Whenever a glitzy developer trumpets "affordable housing," be wary. Density-obsessed YIMBYs who pray at the altar of free-market fundamentals champion such branding, though decades of shifting from public housing to subsidized private-public housing has contributed to a U.S. housing crisis that's currently worse than ever.
Similar to public housing, mobile-home parks have faced decades of stigmatization and depletion. Yet even when you combine the average lot rent (around $500 per month) with a double-wide mortgage, you're looking at a monthly housing bill that falls well below the average two-bedroom Twin Cities apartment rent of around $1,700.
That's actual affordable housing.
"How important are [mobile-home parks] to our national housing stock? Unbelievably important,” University of Colorado sociologist Esther Sullivan told the New Yorker last year. “At a time when we’ve cut federal support for affordable housing, manufactured housing has risen to fill that gap."
Sixteen years ago, Bev Adrian wanted to downsize from her Bloomington home, so she purchased a new double-wide manufactured home and moved into the nearby Shady Lane park. "Two weeks after I purchased the home, I was notified by the park owner that the park was closing," she says, tone still incredulous all these years later.
Adrian became a mobile-home activist almost instantly, rallying her neighbors to collectively purchase the park. "He just said no, totally refused, even though we came up with a $100,000 down payment," she says, noting that the 50-family property was in poor repair.
"The city just wanted it gone," Adrian says. "Cities consider parks blights. Getting rid of them is of primary importance for them, because they can put multi-unit homes in and collect a higher tax base. It’s all about money."
Since 1991, at least a dozen Twin Cities parks have closed. In just the past year, 560 metro mobile-home sites have been sold, 90% of which were snatched by out-of-state buyers, according to the Minnesota Department of Revenue.
"You’re just collecting lot rent on dirt, which is a beautiful model if you care about return on invested capital," Sawgrass Capital Partners CEO Rudy Curtler recently told Twin Cities Business without a hint of ghoulish self-awareness. "[It's a] good margin business."
Adrian moved back into her non-manufactured Bloomington home, but she kept up the fight for mobile home parks by heading the board of directors at All Parks Alliance for Change, a statewide advocacy group. She also became involved with ROC USA, a New Hampshire-based nonprofit that helps residents buy their parks through a co-op model.
Freshly retired and ready again to downsize, Adrian visited a park she'd heard good things about, Richfield's Woodlawn Terrace, and made an offer within five minutes of seeing her eventual home.

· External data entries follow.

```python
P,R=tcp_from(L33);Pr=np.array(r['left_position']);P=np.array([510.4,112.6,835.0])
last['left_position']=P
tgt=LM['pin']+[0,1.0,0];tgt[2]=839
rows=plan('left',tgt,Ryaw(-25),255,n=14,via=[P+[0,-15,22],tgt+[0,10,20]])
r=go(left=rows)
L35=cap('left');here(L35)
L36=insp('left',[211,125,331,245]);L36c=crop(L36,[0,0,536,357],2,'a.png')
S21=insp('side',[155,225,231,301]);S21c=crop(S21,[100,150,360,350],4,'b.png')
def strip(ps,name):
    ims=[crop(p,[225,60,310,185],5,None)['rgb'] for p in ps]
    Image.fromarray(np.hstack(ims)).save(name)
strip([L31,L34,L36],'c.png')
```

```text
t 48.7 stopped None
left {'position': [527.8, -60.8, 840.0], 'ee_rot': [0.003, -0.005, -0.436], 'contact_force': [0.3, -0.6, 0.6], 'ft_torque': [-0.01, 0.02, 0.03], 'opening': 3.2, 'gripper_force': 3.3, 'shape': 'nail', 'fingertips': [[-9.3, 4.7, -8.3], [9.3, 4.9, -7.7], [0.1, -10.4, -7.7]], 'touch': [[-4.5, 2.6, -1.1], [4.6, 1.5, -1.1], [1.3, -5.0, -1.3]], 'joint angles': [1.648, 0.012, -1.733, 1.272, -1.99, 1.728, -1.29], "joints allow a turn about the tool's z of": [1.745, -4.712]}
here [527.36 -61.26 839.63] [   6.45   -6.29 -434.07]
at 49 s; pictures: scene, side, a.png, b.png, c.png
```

“It’s like living in a cabin up north in the woods!" Adrian says of the tucked-away park at 7421 Lyndale Ave. "We have turkeys, foxes, possums, eagles; we’re heavily wooded, with lots of pine trees and maples. It’s a unique situation in that it feels very rural, and everybody knows everybody. There’s a real sense of community.”
Weary from her Shady Lane debacle, Adrian asked the retirement-curious owner about his commitment to the property. The owner, who'd owned and lived in the park since 1978, admitted that a deal had just fallen through.
“Because of my past experience, I said, ‘I know people who help residents purchase their properties as a cooperative,’" she remembers. "And he said, ‘Sure!’"
The process began in September of 2020 with lawn-chair meetings among the 53 families of Woodlawn Terrace. Even though the co-op model meant $100 buy-in fees and $90 monthly rent hikes, the residents still "overwhelmingly" voted in favor of collectively buying their park.
"People here had lived for 10 years in fear of their park closing, from redevelopment or whatever," Adrian says. "They were sitting on the edge of their seat waiting for a developer or a takeover. So when the co-op idea came up, they were thrilled."
With help from ROC and St. Paul's Northcountry Cooperative Foundation, the brand-new Woodlawn Terrace Cooperative secured a $2.8 million loan through the state. The deal closed late last December, making Woodlawn Terrace the 10th resident-owned park in Minnesota. The initiative enjoyed full-throated support from Richfield Mayor Maria Regan Gonzalez.
Woodlawn Terrace members, who'll now pay $625 monthly lot rent, have voting rights and their own board of directors. That includes the old owner, who's moving out of his single-family house at the edge of the park and into a manufactured one. There are already plans to hook the park up to city water, replacing an old and unpopular well. “Nobody likes the water," Adrian confirms.
Priced under $100,000 each, 21 new homes will soon be added to the five-acre property, whose residents now have a hard-won sense of stability. (Richfield homes go for a median price of $324,000, according to Zillow.)
"People know the history of parks closing," Adrian says. "Everybody here now has sense of security in their homes, which is very fragile in manufactured homes communities."